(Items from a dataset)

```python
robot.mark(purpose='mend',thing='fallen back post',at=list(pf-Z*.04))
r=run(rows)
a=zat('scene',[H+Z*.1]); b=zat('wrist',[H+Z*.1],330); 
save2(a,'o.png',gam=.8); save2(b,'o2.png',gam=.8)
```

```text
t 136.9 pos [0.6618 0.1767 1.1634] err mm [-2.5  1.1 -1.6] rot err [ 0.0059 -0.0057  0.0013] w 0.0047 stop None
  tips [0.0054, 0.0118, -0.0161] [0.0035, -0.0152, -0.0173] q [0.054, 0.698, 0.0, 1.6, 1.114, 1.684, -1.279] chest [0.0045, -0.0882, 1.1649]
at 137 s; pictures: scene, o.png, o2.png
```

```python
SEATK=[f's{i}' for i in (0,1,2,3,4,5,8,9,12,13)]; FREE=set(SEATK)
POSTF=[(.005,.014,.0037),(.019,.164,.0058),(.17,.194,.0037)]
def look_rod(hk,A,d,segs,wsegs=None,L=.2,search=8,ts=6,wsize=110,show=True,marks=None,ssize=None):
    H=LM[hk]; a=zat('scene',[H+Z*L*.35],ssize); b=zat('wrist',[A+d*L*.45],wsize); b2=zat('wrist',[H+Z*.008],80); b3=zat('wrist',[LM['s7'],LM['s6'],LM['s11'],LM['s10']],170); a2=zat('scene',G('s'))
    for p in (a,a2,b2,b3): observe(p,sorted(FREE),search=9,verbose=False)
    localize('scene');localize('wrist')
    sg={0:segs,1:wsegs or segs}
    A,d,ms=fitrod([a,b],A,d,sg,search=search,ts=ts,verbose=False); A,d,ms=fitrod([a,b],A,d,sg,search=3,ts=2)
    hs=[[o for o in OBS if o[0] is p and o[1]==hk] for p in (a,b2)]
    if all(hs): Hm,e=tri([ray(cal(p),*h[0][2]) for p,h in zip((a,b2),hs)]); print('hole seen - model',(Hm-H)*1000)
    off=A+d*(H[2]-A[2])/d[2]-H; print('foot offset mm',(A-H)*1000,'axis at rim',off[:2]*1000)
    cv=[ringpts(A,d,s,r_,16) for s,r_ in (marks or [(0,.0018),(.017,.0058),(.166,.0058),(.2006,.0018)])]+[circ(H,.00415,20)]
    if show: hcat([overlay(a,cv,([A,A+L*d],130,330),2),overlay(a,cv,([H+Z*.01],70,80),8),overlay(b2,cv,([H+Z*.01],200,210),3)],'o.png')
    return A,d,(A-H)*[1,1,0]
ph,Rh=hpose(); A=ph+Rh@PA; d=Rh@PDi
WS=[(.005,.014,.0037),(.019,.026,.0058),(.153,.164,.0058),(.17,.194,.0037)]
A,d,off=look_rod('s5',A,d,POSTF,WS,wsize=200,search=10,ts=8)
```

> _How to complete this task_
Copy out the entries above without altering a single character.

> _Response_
```python
robot.mark(purpose='mend',thing='fallen back post',at=list(pf-Z*.04))
r=run(rows)
a=zat('scene',[H+Z*.1]); b=zat('wrist',[H+Z*.1],330); 
save2(a,'o.png',gam=.8); save2(b,'o2.png',gam=.8)
```

```text
t 136.9 pos [0.6618 0.1767 1.1634] err mm [-2.5  1.1 -1.6] rot err [ 0.0059 -0.0057  0.0013] w 0.0047 stop None
  tips [0.0054, 0.0118, -0.0161] [0.0035, -0.0152, -0.0173] q [0.054, 0.698, 0.0, 1.6, 1.114, 1.684, -1.279] chest [0.0045, -0.0882, 1.1649]
at 137 s; pictures: scene, o.png, o2.png
```

```python
SEATK=[f's{i}' for i in (0,1,2,3,4,5,8,9,12,13)]; FREE=set(SEATK)
POSTF=[(.005,.014,.0037),(.019,.164,.0058),(.17,.194,.0037)]
def look_rod(hk,A,d,segs,wsegs=None,L=.2,search=8,ts=6,wsize=110,show=True,marks=None,ssize=None):
    H=LM[hk]; a=zat('scene',[H+Z*L*.35],ssize); b=zat('wrist',[A+d*L*.45],wsize); b2=zat('wrist',[H+Z*.008],80); b3=zat('wrist',[LM['s7'],LM['s6'],LM['s11'],LM['s10']],170); a2=zat('scene',G('s'))
    for p in (a,a2,b2,b3): observe(p,sorted(FREE),search=9,verbose=False)
    localize('scene');localize('wrist')
    sg={0:segs,1:wsegs or segs}
    A,d,ms=fitrod([a,b],A,d,sg,search=search,ts=ts,verbose=False); A,d,ms=fitrod([a,b],A,d,sg,search=3,ts=2)
    hs=[[o for o in OBS if o[0] is p and o[1]==hk] for p in (a,b2)]
    if all(hs): Hm,e=tri([ray(cal(p),*h[0][2]) for p,h in zip((a,b2),hs)]); print('hole seen - model',(Hm-H)*1000)
    off=A+d*(H[2]-A[2])/d[2]-H; print('foot offset mm',(A-H)*1000,'axis at rim',off[:2]*1000)
    cv=[ringpts(A,d,s,r_,16) for s,r_ in (marks or [(0,.0018),(.017,.0058),(.166,.0058),(.2006,.0018)])]+[circ(H,.00415,20)]
    if show: hcat([overlay(a,cv,([A,A+L*d],130,330),2),overlay(a,cv,([H+Z*.01],70,80),8),overlay(b2,cv,([H+Z*.01],200,210),3)],'o.png')
    return A,d,(A-H)*[1,1,0]
ph,Rh=hpose(); A=ph+Rh@PA; d=Rh@PDi
WS=[(.005,.014,.0037),(.019,.026,.0058),(.153,.164,.0058),(.17,.194,.0037)]
A,d,off=look_rod('s5',A,d,POSTF,WS,wsize=200,search=10,ts=8)
```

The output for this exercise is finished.